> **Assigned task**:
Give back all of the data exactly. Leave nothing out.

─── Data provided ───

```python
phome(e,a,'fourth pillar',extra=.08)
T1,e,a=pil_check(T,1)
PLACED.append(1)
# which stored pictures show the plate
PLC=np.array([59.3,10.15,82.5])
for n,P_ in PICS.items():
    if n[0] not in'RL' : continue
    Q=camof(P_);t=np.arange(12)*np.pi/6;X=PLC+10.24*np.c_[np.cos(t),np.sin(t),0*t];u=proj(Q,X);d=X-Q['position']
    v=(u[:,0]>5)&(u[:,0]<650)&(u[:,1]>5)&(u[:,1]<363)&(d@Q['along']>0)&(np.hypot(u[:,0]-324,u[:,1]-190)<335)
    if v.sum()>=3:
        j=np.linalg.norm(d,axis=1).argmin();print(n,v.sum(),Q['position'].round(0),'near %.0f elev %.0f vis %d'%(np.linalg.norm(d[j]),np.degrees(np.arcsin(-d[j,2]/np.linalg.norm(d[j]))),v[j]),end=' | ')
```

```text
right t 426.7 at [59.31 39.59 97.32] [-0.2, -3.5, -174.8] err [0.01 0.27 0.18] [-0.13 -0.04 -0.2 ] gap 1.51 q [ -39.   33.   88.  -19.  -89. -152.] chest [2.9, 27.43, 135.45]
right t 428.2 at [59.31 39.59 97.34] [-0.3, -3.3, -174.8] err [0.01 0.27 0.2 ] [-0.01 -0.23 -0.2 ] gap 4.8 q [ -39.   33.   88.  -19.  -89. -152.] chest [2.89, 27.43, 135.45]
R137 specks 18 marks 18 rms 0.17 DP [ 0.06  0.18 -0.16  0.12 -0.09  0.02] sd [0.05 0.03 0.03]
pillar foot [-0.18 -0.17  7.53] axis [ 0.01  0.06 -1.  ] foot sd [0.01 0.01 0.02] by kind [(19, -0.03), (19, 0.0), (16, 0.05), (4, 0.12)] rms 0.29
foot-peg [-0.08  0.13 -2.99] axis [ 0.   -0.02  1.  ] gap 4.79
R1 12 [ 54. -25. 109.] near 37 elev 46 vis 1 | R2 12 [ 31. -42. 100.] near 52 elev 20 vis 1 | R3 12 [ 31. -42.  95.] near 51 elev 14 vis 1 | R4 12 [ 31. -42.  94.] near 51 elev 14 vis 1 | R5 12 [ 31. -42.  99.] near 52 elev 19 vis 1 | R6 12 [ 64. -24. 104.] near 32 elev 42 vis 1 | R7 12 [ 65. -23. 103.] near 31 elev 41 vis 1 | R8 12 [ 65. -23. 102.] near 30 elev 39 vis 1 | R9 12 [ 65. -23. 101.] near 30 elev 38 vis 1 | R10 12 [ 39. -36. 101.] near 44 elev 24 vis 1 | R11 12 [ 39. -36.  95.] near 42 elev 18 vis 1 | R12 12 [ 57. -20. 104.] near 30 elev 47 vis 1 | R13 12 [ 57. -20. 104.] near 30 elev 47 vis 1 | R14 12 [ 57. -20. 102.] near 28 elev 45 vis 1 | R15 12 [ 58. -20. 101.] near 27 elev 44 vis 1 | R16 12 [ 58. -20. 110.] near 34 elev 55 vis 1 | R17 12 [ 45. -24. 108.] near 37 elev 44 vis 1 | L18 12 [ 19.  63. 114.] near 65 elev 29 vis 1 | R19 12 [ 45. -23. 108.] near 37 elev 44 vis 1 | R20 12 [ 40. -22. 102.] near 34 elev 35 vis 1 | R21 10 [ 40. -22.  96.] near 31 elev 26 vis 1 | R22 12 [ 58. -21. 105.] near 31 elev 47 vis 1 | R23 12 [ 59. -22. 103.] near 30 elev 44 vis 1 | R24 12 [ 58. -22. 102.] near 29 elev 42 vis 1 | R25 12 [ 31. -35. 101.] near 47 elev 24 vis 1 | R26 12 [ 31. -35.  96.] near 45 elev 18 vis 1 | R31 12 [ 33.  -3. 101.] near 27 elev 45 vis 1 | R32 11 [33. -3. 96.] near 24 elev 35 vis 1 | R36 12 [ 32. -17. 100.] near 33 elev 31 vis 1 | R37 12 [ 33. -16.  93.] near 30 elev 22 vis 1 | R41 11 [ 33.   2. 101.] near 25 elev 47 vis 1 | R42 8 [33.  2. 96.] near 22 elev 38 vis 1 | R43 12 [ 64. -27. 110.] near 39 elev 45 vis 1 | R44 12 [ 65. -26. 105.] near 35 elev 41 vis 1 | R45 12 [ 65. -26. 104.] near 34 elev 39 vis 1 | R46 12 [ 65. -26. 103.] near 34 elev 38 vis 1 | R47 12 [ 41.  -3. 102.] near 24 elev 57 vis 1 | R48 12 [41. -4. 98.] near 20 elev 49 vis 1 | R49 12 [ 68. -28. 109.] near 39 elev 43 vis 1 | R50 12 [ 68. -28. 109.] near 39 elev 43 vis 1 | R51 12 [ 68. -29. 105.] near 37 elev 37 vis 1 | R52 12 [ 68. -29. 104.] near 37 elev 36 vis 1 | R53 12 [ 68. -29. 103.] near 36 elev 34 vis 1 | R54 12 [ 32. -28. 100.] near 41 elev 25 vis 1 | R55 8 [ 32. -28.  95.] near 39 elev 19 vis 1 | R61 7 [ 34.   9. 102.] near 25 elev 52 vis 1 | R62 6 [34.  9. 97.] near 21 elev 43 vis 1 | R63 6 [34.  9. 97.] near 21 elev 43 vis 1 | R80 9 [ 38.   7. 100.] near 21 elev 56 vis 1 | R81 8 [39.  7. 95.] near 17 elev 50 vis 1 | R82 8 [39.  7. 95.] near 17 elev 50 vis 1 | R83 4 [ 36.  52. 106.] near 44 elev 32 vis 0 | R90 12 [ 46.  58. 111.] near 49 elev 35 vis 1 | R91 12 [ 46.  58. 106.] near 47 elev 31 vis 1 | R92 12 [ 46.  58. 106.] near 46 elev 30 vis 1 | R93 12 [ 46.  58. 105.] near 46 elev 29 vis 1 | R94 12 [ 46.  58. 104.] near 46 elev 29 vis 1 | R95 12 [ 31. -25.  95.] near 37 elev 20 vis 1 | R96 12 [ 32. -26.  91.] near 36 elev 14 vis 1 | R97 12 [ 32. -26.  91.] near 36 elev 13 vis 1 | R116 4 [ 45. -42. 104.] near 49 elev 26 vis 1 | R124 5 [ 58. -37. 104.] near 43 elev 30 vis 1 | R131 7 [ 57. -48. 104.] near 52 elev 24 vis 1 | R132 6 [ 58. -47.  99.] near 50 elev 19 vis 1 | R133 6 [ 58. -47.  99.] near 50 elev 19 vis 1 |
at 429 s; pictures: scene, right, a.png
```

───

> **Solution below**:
```python
phome(e,a,'fourth pillar',extra=.08)
T1,e,a=pil_check(T,1)
PLACED.append(1)
# which stored pictures show the plate
PLC=np.array([59.3,10.15,82.5])
for n,P_ in PICS.items():
    if n[0] not in'RL' : continue
    Q=camof(P_);t=np.arange(12)*np.pi/6;X=PLC+10.24*np.c_[np.cos(t),np.sin(t),0*t];u=proj(Q,X);d=X-Q['position']
    v=(u[:,0]>5)&(u[:,0]<650)&(u[:,1]>5)&(u[:,1]<363)&(d@Q['along']>0)&(np.hypot(u[:,0]-324,u[:,1]-190)<335)
    if v.sum()>=3:
        j=np.linalg.norm(d,axis=1).argmin();print(n,v.sum(),Q['position'].round(0),'near %.0f elev %.0f vis %d'%(np.linalg.norm(d[j]),np.degrees(np.arcsin(-d[j,2]/np.linalg.norm(d[j]))),v[j]),end=' | ')
```

```text
right t 426.7 at [59.31 39.59 97.32] [-0.2, -3.5, -174.8] err [0.01 0.27 0.18] [-0.13 -0.04 -0.2 ] gap 1.51 q [ -39.   33.   88.  -19.  -89. -152.] chest [2.9, 27.43, 135.45]
right t 428.2 at [59.31 39.59 97.34] [-0.3, -3.3, -174.8] err [0.01 0.27 0.2 ] [-0.01 -0.23 -0.2 ] gap 4.8 q [ -39.   33.   88.  -19.  -89. -152.] chest [2.89, 27.43, 135.45]
R137 specks 18 marks 18 rms 0.17 DP [ 0.06  0.18 -0.16  0.12 -0.09  0.02] sd [0.05 0.03 0.03]
pillar foot [-0.18 -0.17  7.53] axis [ 0.01  0.06 -1.  ] foot sd [0.01 0.01 0.02] by kind [(19, -0.03), (19, 0.0), (16, 0.05), (4, 0.12)] rms 0.29
foot-peg [-0.08  0.13 -2.99] axis [ 0.   -0.02  1.  ] gap 4.79
R1 12 [ 54. -25. 109.] near 37 elev 46 vis 1 | R2 12 [ 31. -42. 100.] near 52 elev 20 vis 1 | R3 12 [ 31. -42.  95.] near 51 elev 14 vis 1 | R4 12 [ 31. -42.  94.] near 51 elev 14 vis 1 | R5 12 [ 31. -42.  99.] near 52 elev 19 vis 1 | R6 12 [ 64. -24. 104.] near 32 elev 42 vis 1 | R7 12 [ 65. -23. 103.] near 31 elev 41 vis 1 | R8 12 [ 65. -23. 102.] near 30 elev 39 vis 1 | R9 12 [ 65. -23. 101.] near 30 elev 38 vis 1 | R10 12 [ 39. -36. 101.] near 44 elev 24 vis 1 | R11 12 [ 39. -36.  95.] near 42 elev 18 vis 1 | R12 12 [ 57. -20. 104.] near 30 elev 47 vis 1 | R13 12 [ 57. -20. 104.] near 30 elev 47 vis 1 | R14 12 [ 57. -20. 102.] near 28 elev 45 vis 1 | R15 12 [ 58. -20. 101.] near 27 elev 44 vis 1 | R16 12 [ 58. -20. 110.] near 34 elev 55 vis 1 | R17 12 [ 45. -24. 108.] near 37 elev 44 vis 1 | L18 12 [ 19.  63. 114.] near 65 elev 29 vis 1 | R19 12 [ 45. -23. 108.] near 37 elev 44 vis 1 | R20 12 [ 40. -22. 102.] near 34 elev 35 vis 1 | R21 10 [ 40. -22.  96.] near 31 elev 26 vis 1 | R22 12 [ 58. -21. 105.] near 31 elev 47 vis 1 | R23 12 [ 59. -22. 103.] near 30 elev 44 vis 1 | R24 12 [ 58. -22. 102.] near 29 elev 42 vis 1 | R25 12 [ 31. -35. 101.] near 47 elev 24 vis 1 | R26 12 [ 31. -35.  96.] near 45 elev 18 vis 1 | R31 12 [ 33.  -3. 101.] near 27 elev 45 vis 1 | R32 11 [33. -3. 96.] near 24 elev 35 vis 1 | R36 12 [ 32. -17. 100.] near 33 elev 31 vis 1 | R37 12 [ 33. -16.  93.] near 30 elev 22 vis 1 | R41 11 [ 33.   2. 101.] near 25 elev 47 vis 1 | R42 8 [33.  2. 96.] near 22 elev 38 vis 1 | R43 12 [ 64. -27. 110.] near 39 elev 45 vis 1 | R44 12 [ 65. -26. 105.] near 35 elev 41 vis 1 | R45 12 [ 65. -26. 104.] near 34 elev 39 vis 1 | R46 12 [ 65. -26. 103.] near 34 elev 38 vis 1 | R47 12 [ 41.  -3. 102.] near 24 elev 57 vis 1 | R48 12 [41. -4. 98.] near 20 elev 49 vis 1 | R49 12 [ 68. -28. 109.] near 39 elev 43 vis 1 | R50 12 [ 68. -28. 109.] near 39 elev 43 vis 1 | R51 12 [ 68. -29. 105.] near 37 elev 37 vis 1 | R52 12 [ 68. -29. 104.] near 37 elev 36 vis 1 | R53 12 [ 68. -29. 103.] near 36 elev 34 vis 1 | R54 12 [ 32. -28. 100.] near 41 elev 25 vis 1 | R55 8 [ 32. -28.  95.] near 39 elev 19 vis 1 | R61 7 [ 34.   9. 102.] near 25 elev 52 vis 1 | R62 6 [34.  9. 97.] near 21 elev 43 vis 1 | R63 6 [34.  9. 97.] near 21 elev 43 vis 1 | R80 9 [ 38.   7. 100.] near 21 elev 56 vis 1 | R81 8 [39.  7. 95.] near 17 elev 50 vis 1 | R82 8 [39.  7. 95.] near 17 elev 50 vis 1 | R83 4 [ 36.  52. 106.] near 44 elev 32 vis 0 | R90 12 [ 46.  58. 111.] near 49 elev 35 vis 1 | R91 12 [ 46.  58. 106.] near 47 elev 31 vis 1 | R92 12 [ 46.  58. 106.] near 46 elev 30 vis 1 | R93 12 [ 46.  58. 105.] near 46 elev 29 vis 1 | R94 12 [ 46.  58. 104.] near 46 elev 29 vis 1 | R95 12 [ 31. -25.  95.] near 37 elev 20 vis 1 | R96 12 [ 32. -26.  91.] near 36 elev 14 vis 1 | R97 12 [ 32. -26.  91.] near 36 elev 13 vis 1 | R116 4 [ 45. -42. 104.] near 49 elev 26 vis 1 | R124 5 [ 58. -37. 104.] near 43 elev 30 vis 1 | R131 7 [ 57. -48. 104.] near 52 elev 24 vis 1 | R132 6 [ 58. -47.  99.] near 50 elev 19 vis 1 | R133 6 [ 58. -47.  99.] near 50 elev 19 vis 1 |
at 429 s; pictures: scene, right, a.png
```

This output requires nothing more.